Im bundesweiten Wettbewerb um das Zukunftszentrum für europäische Transformation und Deutsche Einheit rechnet sich Jena gute Chancen aus. «Wir glauben, dass wir im Standortwettbewerb mit den anderen ostdeutschen Bewerberstädten sehr gut punkten können», sagte Oberbürgermeister Thomas Nitzsche (FDP) am Dienstag in Erfurt. Dazu trage auch bei, dass die Thüringer Landesregierung sich in der Vorwoche hinter die Jenaer Bewerbung gestellt habe. Jena erfülle alle notwendigen Kriterien, die in der Ausschreibung vorausgesetzt wurden.

Der Oberbürgermeister sagte, er sei auch froh, dass eine zwischenzeitliche Vorfestlegung auf Frankfurt (Oder) wieder aufgehoben und das Verfahren in einen offenen Wettbewerb überführt wurde. Die Bewerbung von Frankfurt (Oder) wird vom Land Brandenburg und von Mecklenburg-Vorpommern und Berlin unterstützt. Sachsen-Anhalt unterstützt die Stadt Halle. In Sachsen wollen Leipzig und Plauen eine gemeinsame Bewerbung erarbeiten.
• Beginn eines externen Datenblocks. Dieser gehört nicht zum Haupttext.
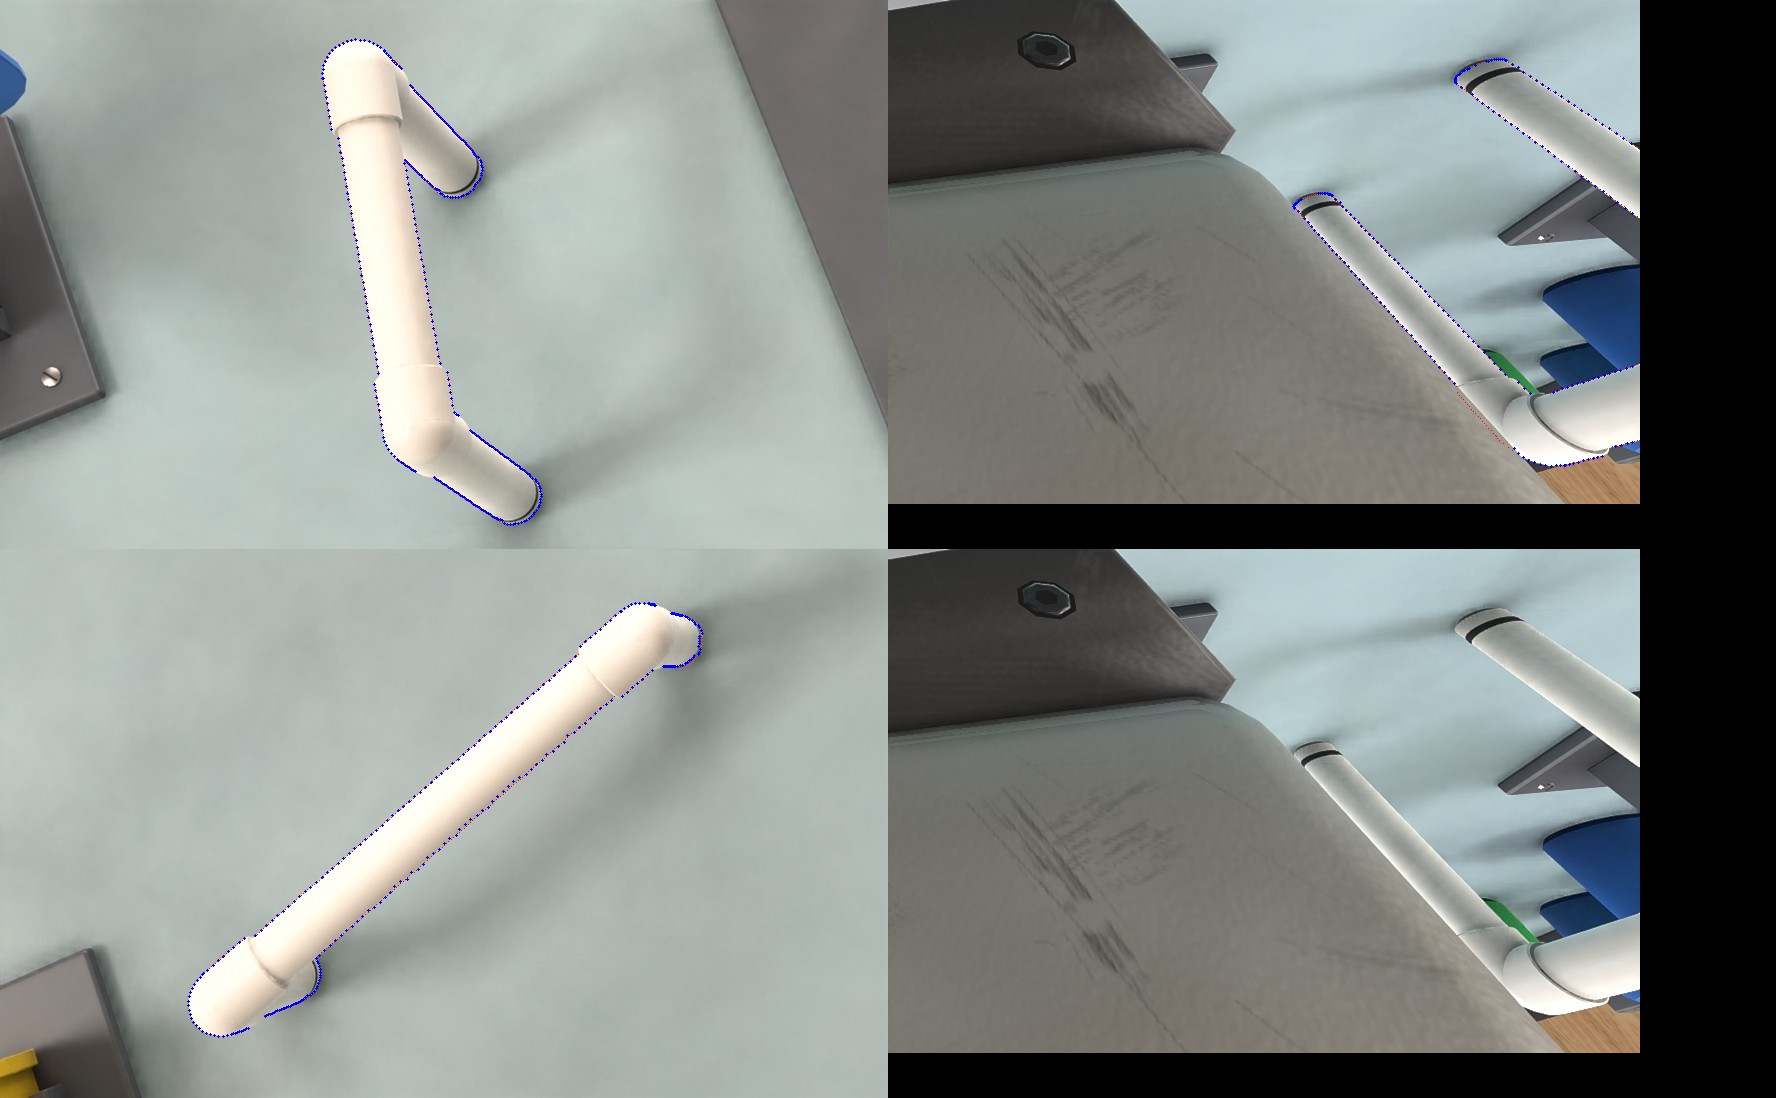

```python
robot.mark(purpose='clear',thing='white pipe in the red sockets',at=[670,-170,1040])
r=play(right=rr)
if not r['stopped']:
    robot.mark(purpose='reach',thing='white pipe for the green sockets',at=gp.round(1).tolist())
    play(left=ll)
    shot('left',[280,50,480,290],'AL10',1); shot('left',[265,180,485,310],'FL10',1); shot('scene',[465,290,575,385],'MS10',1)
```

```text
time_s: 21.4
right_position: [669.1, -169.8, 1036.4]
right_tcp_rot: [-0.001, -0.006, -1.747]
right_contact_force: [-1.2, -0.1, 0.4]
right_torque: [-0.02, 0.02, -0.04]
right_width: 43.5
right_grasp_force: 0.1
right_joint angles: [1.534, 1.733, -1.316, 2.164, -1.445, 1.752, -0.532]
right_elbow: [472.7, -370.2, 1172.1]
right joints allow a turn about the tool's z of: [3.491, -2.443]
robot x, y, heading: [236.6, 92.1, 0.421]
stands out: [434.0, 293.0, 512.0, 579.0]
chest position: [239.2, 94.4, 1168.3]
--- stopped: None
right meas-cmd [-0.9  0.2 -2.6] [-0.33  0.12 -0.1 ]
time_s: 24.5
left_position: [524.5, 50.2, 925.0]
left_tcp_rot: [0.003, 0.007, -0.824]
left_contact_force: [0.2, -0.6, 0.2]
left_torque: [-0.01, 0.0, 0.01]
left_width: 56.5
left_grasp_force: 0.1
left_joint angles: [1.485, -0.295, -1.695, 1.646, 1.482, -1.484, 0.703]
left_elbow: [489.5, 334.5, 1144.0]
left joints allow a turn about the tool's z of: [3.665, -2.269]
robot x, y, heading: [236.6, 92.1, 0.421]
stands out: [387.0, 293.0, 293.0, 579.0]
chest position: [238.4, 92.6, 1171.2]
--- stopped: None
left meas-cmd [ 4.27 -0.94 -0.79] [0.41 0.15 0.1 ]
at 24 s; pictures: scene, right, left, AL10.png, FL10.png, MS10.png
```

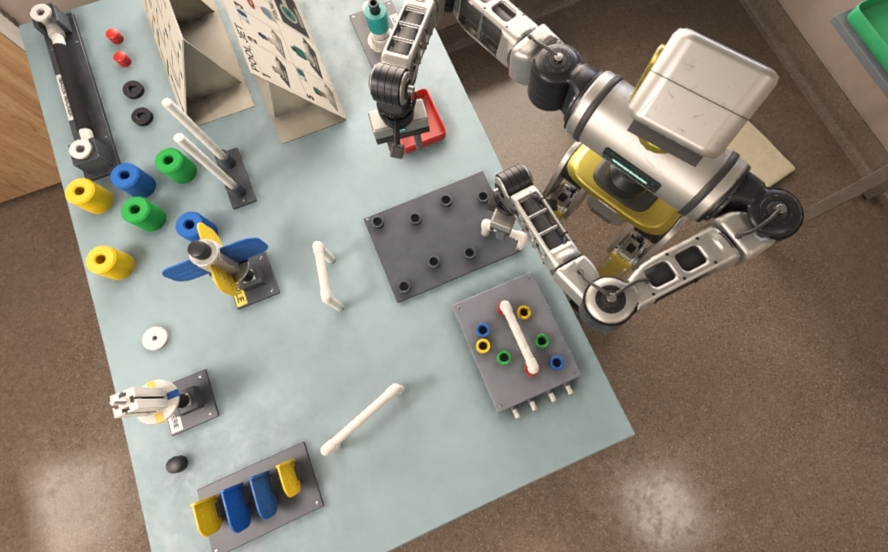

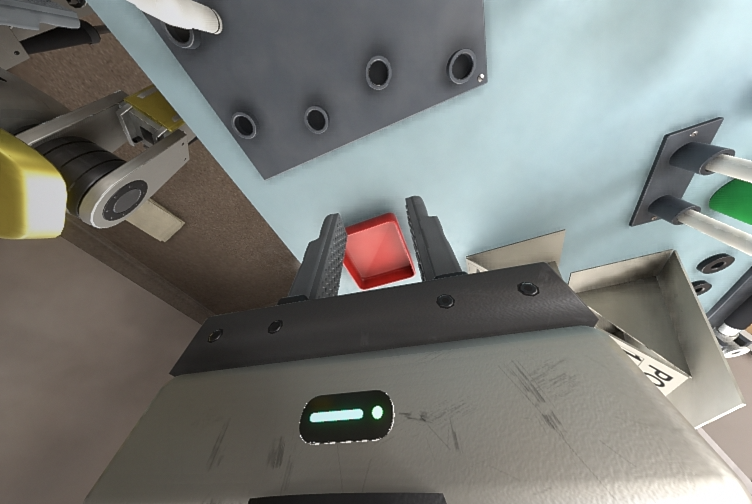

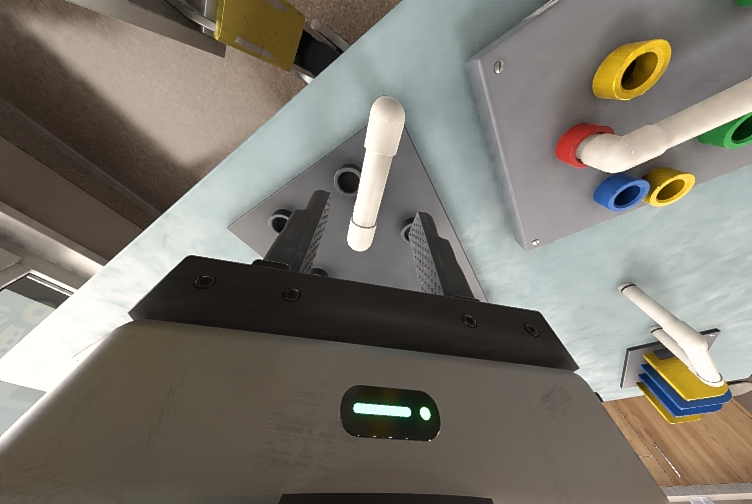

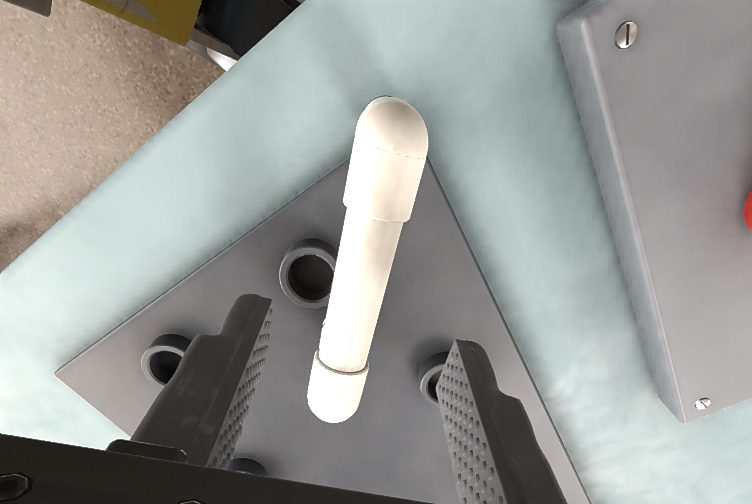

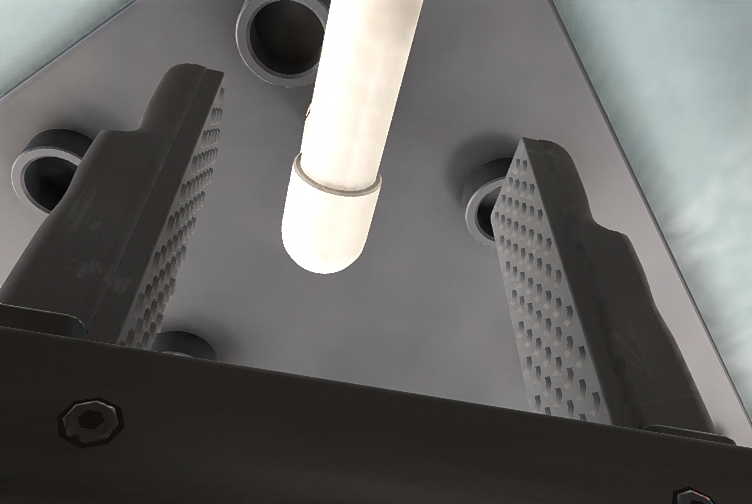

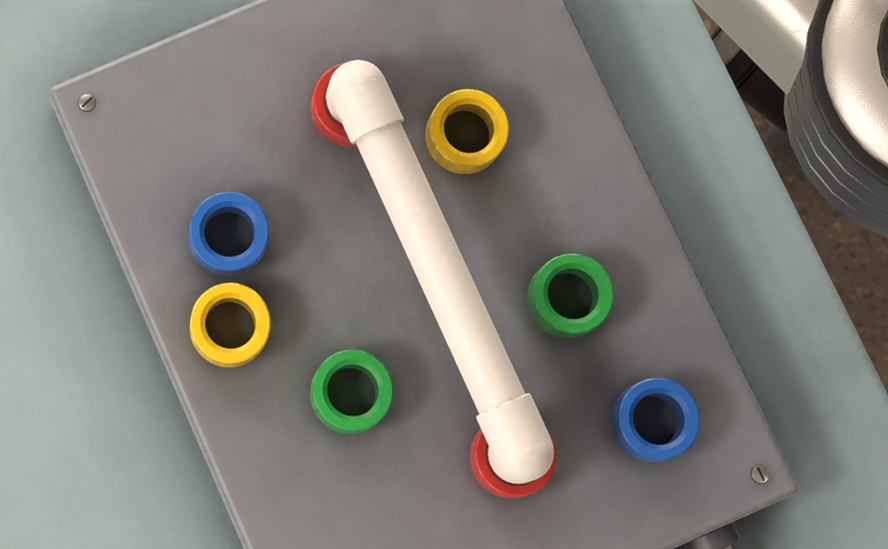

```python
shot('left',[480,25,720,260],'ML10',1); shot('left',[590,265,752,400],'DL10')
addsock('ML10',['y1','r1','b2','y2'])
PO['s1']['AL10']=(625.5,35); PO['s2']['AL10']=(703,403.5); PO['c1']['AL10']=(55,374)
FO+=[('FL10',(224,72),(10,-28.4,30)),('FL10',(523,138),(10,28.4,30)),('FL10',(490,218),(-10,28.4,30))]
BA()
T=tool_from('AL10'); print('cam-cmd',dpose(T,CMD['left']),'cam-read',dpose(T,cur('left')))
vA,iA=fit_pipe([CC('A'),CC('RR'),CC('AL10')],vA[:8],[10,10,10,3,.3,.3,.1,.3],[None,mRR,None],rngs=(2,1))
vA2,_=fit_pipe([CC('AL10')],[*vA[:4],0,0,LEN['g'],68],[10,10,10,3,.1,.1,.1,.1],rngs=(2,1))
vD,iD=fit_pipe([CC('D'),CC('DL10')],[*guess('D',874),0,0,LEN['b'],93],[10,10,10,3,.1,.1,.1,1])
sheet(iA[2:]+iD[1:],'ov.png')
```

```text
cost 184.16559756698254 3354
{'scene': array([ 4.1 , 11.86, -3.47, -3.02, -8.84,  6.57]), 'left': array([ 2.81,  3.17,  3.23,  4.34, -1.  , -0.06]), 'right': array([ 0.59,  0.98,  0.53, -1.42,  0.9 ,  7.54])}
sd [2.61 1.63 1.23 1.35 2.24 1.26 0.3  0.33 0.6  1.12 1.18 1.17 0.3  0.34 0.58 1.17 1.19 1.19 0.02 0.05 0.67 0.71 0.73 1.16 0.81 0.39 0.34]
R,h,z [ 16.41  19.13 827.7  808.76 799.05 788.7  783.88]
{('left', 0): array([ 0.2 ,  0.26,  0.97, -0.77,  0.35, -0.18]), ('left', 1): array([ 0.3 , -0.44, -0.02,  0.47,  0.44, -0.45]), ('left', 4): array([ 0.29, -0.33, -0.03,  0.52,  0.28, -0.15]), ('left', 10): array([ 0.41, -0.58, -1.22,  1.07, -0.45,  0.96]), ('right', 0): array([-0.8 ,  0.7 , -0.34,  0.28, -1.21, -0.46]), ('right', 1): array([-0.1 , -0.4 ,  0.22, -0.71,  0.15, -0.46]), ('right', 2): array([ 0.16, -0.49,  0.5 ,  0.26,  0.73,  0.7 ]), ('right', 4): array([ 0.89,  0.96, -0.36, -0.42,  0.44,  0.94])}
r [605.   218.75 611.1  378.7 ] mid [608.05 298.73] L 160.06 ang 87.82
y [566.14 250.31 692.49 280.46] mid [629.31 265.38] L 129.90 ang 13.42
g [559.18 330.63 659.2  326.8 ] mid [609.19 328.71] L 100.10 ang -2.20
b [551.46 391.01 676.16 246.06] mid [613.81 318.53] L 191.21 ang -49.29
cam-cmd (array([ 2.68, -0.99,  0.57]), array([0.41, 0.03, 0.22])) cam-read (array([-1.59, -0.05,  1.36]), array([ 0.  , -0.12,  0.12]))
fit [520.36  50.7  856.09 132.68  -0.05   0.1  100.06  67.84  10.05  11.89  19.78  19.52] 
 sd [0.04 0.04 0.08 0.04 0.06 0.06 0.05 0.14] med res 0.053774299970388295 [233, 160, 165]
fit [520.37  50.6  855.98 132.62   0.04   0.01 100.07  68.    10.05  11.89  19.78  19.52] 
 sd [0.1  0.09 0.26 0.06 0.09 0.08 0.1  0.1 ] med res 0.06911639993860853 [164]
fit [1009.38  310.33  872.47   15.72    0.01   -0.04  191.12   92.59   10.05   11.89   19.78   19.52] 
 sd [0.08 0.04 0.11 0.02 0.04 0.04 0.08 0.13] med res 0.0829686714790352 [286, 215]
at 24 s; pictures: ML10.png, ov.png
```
Das Zukunftszentrum soll bis 2028 in einer ostdeutschen Stadt entstehen und Forschung, Begegnung und Ausstellungen zu Fragen der Transformation ermöglichen. Damit verbunden sind Investitionen von über 200 Millionen Euro und 200 Arbeitsplätze. Die Bundesregierung will mit dem Zentrum die Erfahrung der Ostdeutschen mit Wandel und Umbrüchen würdigen. Die Bewerbungsphase läuft bis Ende September.